La pizzeria di Castello di Cisterna, (ma se attraversi la strada sei già a Pomigliano d’Arco), nasce nell’estate di due anni fa, quando il percorso di Federico da autodidatta era già iniziato da qualche anno. La sua è una bella storia. Incuriosito dalla pizza napoletana inizia a lavorare in una gastronomia della provincia avvicinandosi alla rosticceria e ai fritti della tradizione. Non contento, chiede ad uno dei fornitori dell’esercizio di poter lavorare gratuitamente nel suo panificio per affrontare, occhi negli occhi, la farina. Ad un certo punto del percorso scopre Gabriele Bonci e, illuminato dall’incontro, decide di studiare sul serio per far diventare professione quella che fino ad allora era stata una passione. E, ormai possiamo intuirlo, si iscrive al corso del maestro Bonci, con il quale instaura un rapporto personale che gli apre uno scenario inimmaginato. Lavora ben presto alla panificazione a lunga maturazione producendo bun per hamburger a lievitazione naturale di 24 ore, li stessi che prepara per “Da Gigione”, considerata dal Touring Club Italiano la migliore hamburgheria del sud Italia.
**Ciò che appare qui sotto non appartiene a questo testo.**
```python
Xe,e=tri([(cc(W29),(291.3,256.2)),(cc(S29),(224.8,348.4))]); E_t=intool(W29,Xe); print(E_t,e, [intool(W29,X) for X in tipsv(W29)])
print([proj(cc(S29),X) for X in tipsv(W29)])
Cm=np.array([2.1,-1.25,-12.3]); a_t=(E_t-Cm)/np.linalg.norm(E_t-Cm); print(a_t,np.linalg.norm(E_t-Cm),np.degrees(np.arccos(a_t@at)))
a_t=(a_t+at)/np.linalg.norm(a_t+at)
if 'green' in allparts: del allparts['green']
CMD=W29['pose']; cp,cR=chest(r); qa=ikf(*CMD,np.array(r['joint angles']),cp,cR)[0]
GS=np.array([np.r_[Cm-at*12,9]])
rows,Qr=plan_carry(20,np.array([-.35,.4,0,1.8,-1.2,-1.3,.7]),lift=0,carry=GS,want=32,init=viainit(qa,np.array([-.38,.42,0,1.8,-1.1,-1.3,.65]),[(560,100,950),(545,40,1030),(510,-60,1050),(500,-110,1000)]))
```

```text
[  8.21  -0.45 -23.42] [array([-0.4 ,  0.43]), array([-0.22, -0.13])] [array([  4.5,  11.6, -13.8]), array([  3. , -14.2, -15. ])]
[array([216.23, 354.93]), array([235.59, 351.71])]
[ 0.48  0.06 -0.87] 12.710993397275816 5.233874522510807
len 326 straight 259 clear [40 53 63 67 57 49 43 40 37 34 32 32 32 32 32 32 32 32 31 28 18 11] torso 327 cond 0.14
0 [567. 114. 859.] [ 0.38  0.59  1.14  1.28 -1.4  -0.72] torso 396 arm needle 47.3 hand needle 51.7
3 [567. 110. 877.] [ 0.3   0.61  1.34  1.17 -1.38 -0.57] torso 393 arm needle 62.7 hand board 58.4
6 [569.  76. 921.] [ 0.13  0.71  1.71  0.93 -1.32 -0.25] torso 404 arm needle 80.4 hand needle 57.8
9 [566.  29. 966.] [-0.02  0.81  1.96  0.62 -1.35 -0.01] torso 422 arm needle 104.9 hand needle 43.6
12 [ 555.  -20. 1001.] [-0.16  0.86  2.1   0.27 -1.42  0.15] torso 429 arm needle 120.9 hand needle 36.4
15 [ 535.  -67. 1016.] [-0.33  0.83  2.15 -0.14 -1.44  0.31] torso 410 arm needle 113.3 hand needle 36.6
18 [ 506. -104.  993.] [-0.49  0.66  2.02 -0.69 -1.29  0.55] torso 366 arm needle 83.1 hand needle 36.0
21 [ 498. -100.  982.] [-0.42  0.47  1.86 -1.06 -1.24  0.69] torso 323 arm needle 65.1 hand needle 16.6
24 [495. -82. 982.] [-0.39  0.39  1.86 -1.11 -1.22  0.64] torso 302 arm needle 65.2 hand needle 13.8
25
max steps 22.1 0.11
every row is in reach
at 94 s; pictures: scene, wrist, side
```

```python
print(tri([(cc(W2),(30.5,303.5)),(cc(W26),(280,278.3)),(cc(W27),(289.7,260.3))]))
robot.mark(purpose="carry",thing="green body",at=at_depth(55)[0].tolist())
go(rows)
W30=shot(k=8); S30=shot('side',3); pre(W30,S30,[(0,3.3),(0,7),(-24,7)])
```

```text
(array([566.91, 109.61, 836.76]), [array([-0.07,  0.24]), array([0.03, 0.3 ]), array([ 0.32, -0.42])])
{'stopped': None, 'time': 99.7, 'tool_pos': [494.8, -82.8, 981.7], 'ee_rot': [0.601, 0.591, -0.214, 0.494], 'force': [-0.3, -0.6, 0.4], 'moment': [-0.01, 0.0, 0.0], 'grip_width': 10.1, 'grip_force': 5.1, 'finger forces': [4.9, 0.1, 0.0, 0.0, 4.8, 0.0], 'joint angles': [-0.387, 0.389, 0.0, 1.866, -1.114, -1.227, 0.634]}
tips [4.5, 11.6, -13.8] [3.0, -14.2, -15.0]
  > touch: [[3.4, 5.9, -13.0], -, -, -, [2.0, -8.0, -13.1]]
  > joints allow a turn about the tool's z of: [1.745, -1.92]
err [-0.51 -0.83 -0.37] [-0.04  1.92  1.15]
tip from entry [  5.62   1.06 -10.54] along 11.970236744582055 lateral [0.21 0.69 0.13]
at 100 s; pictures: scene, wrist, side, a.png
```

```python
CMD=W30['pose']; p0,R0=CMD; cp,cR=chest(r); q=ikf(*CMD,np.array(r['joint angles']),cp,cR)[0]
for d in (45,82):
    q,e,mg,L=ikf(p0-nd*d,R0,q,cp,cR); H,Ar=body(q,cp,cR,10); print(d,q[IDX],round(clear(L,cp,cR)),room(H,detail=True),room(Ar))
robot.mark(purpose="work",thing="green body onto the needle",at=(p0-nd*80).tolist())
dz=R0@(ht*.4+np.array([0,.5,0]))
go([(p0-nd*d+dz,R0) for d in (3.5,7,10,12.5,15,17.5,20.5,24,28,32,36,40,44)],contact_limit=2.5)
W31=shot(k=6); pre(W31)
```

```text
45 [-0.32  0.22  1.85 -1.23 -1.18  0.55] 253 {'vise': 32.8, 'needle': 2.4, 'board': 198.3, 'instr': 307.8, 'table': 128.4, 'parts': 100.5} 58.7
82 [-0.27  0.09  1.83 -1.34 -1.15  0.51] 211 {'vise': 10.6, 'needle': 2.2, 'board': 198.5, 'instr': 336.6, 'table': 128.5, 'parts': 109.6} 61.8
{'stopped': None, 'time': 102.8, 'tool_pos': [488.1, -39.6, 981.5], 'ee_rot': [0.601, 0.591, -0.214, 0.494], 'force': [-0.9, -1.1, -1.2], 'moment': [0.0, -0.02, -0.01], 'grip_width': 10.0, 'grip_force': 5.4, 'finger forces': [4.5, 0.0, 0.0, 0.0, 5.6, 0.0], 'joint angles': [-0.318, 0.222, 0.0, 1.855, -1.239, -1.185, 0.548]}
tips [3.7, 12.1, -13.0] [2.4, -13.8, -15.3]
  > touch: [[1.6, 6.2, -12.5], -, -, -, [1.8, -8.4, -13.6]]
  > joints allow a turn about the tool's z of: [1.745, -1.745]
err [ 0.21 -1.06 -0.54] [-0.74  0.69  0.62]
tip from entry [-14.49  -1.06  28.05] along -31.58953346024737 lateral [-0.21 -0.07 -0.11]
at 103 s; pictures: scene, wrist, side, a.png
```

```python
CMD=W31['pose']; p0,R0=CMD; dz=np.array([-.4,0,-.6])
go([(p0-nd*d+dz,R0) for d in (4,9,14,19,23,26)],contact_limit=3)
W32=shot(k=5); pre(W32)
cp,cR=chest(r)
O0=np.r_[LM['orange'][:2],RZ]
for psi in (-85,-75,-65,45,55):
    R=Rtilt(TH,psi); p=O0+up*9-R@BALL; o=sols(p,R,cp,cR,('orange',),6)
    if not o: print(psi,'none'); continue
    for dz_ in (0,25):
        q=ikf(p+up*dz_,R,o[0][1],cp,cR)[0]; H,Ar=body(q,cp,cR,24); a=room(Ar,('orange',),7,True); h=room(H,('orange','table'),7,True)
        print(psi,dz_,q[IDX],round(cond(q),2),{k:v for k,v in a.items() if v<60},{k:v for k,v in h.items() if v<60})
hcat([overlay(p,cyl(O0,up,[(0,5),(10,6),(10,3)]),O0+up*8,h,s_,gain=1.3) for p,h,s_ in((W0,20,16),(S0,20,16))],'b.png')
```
Ma il vulcanico “ragazzo “ mica si ferma qui. Attraverso l’API (Associazione Pizzerie Italiane) di Angelo Iezzi, uno dei più grandi maestri della panificazione romana di qualità approfondisce la conoscenza dell’arte bianca e poi va a “scuola” da Massimo Bosco, Ezio Marinato, Giuliano Pediconi, Davide Longoni, Simone Padoan, Piergiorgio Giorilli, Cristian Zaghini, Luca Pezzetta e Pino Arletto.

Però non è giusto, parlo solo di Federico, provvedo subito.

Francesco, sommelier Ais come il fratello, invece si è occupato dei nostri calici, proponendoci in linea con il pizza surfing un wine tour tra le bollicine, elemento identitario della sua carta dei vini, che vedrà assottigliarsi pian piano l’offerta dei vini bianchi fermi a favore di Spumanti e Champagne. Partiamo con  “Astro” Campi Flegrei Falanghina Spumante Brut, un metodo Charmat affinato sulle fecce fini per quattro mesi, proseguiamo con un Trento Doc quindi Metodo Classico “Maximum Rosè” Ferrari, un blend di pinot nero e chardonnay e chiudiamo con il Prosecco Valdobbiadene Superiore Docg Extra Dry “Strada di Guia 109” della Canina Foss Marai….. uhm… con questo match però non mi trovo d’accordo.

Per i birrofili non è mancata la chance. Francesco ha scelto “Inclusio Ultima”, una Tipopils fortificata, rifermentata a lungo in bottiglia con i luppoli (procedimento esclusivo delle officine Klanbarrique), girata progressivamente a testa in giù per portare i sedimenti al collo, stappata al volo e ricolmata, non pastorizzata, non filtrata e  senza additivi.  Pollice in alto.

Insomma, tolta la FFP2 a tavola per fortuna stasera ci siamo consolati con la FFP0: Francesco, Federico, Pizzaioli da 0 generazioni.

E’ una battutaccia? Se sì perdonatemi, colpa delle bollicine.